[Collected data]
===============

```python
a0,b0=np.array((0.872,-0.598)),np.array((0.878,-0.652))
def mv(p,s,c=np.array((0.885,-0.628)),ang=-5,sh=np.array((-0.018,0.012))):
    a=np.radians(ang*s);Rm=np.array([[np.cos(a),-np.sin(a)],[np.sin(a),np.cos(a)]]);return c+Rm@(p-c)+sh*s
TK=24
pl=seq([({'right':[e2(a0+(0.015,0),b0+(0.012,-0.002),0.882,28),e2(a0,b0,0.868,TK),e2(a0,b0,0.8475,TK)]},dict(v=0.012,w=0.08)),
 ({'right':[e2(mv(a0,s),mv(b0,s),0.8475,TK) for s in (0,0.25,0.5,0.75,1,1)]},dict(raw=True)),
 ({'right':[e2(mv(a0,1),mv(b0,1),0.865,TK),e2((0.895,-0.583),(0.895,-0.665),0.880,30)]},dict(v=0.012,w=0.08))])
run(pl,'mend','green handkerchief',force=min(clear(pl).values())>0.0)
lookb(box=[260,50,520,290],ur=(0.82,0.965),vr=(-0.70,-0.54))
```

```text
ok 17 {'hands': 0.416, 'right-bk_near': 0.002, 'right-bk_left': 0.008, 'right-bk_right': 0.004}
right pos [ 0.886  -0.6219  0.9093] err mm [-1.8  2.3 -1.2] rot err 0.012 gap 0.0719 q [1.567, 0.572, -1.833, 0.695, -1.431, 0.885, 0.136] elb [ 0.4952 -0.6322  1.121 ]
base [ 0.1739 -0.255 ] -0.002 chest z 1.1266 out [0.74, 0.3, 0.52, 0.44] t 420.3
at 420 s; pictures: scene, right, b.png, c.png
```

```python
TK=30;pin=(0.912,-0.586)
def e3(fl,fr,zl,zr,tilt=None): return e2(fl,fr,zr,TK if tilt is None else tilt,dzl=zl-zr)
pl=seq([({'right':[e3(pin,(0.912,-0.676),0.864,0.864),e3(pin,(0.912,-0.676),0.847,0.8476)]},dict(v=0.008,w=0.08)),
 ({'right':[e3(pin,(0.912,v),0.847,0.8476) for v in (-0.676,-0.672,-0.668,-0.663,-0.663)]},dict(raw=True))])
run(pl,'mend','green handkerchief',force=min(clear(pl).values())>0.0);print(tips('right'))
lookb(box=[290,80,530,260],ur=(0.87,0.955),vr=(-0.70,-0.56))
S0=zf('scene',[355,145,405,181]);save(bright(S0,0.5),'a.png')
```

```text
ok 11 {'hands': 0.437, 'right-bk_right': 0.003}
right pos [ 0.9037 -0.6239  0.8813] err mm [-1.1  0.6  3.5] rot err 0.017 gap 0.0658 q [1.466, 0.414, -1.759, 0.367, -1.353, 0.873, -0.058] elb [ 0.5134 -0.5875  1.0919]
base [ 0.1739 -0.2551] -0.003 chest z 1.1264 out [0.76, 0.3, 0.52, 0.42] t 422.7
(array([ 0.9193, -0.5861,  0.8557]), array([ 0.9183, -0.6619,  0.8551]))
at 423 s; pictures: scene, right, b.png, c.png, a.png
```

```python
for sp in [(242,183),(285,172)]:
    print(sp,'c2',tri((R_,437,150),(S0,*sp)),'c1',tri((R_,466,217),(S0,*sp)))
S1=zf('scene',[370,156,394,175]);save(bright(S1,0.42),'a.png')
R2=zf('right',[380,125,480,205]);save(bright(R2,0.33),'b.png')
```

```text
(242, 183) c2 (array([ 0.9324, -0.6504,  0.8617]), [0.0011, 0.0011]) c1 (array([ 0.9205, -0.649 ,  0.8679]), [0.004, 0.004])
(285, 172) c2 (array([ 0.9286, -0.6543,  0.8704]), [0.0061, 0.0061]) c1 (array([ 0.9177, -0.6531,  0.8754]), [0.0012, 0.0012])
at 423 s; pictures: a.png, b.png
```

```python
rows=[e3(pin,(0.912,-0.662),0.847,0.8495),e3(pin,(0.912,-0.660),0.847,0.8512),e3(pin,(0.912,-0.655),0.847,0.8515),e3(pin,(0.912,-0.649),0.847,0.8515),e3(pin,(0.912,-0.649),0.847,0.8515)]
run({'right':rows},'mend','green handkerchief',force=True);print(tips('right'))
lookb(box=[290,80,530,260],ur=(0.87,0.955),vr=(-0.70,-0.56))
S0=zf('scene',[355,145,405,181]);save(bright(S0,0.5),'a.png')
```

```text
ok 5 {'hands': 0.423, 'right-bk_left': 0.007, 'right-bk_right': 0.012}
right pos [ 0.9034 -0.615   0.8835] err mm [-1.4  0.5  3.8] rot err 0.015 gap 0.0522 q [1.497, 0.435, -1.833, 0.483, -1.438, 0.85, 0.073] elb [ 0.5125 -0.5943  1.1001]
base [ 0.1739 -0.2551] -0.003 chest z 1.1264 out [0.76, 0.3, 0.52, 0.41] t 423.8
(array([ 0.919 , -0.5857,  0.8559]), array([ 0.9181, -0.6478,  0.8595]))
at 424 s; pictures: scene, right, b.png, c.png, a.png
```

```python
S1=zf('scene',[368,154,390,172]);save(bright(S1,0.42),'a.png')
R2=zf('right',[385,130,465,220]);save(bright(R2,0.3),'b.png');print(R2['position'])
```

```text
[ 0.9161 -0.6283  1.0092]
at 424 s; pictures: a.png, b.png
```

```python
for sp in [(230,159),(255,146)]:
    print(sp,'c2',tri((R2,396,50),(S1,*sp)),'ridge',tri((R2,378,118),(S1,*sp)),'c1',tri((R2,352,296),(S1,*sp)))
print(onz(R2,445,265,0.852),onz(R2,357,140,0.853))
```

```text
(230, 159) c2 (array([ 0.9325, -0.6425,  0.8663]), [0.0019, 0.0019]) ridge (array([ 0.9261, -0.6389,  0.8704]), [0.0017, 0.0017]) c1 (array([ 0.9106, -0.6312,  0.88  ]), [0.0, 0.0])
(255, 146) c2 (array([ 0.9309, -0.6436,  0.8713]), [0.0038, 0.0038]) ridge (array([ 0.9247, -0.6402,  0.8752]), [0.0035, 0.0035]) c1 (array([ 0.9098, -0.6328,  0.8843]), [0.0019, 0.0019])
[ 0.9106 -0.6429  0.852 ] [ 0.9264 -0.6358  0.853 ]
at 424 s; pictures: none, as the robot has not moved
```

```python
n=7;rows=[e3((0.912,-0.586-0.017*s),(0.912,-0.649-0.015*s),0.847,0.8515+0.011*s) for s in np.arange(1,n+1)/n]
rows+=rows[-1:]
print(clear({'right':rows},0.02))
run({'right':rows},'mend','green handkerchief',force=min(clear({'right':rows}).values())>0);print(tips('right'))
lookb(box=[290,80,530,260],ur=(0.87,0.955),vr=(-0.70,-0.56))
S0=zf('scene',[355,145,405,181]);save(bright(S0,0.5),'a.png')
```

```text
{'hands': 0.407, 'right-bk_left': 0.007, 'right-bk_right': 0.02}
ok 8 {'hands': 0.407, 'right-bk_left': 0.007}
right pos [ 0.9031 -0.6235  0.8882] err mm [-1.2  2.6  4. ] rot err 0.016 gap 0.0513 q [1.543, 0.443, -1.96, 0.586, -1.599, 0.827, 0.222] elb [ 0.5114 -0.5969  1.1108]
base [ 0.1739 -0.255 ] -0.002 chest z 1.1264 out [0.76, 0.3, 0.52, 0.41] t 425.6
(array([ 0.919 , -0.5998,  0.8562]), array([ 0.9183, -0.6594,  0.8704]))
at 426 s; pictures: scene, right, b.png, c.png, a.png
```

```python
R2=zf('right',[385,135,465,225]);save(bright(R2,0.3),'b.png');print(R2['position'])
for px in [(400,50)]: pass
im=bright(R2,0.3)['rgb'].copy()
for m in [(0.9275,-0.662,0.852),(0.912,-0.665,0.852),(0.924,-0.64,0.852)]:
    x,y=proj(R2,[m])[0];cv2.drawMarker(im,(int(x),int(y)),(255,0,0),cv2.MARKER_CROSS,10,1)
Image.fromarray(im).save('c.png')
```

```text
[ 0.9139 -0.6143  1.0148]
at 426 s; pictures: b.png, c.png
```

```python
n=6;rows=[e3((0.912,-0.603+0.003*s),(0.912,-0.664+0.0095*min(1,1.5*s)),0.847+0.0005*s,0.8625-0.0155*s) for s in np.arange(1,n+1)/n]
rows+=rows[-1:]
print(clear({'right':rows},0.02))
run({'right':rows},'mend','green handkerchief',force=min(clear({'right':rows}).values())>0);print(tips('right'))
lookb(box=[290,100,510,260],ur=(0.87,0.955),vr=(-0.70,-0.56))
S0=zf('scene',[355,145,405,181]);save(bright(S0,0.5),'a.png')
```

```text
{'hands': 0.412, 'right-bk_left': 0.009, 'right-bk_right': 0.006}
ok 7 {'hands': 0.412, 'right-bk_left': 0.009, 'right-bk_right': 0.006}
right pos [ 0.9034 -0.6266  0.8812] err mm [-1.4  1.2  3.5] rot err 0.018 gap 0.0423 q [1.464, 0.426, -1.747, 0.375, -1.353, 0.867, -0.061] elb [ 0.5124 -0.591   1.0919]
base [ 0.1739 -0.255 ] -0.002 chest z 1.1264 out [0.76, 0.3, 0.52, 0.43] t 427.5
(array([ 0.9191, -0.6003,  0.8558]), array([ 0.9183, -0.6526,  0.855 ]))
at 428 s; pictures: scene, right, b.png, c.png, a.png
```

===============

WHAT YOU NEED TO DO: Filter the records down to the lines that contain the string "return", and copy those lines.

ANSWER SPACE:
    a=np.radians(ang*s);Rm=np.array([[np.cos(a),-np.sin(a)],[np.sin(a),np.cos(a)]]);return c+Rm@(p-c)+sh*s
def e3(fl,fr,zl,zr,tilt=None): return e2(fl,fr,zr,TK if tilt is None else tilt,dzl=zl-zr)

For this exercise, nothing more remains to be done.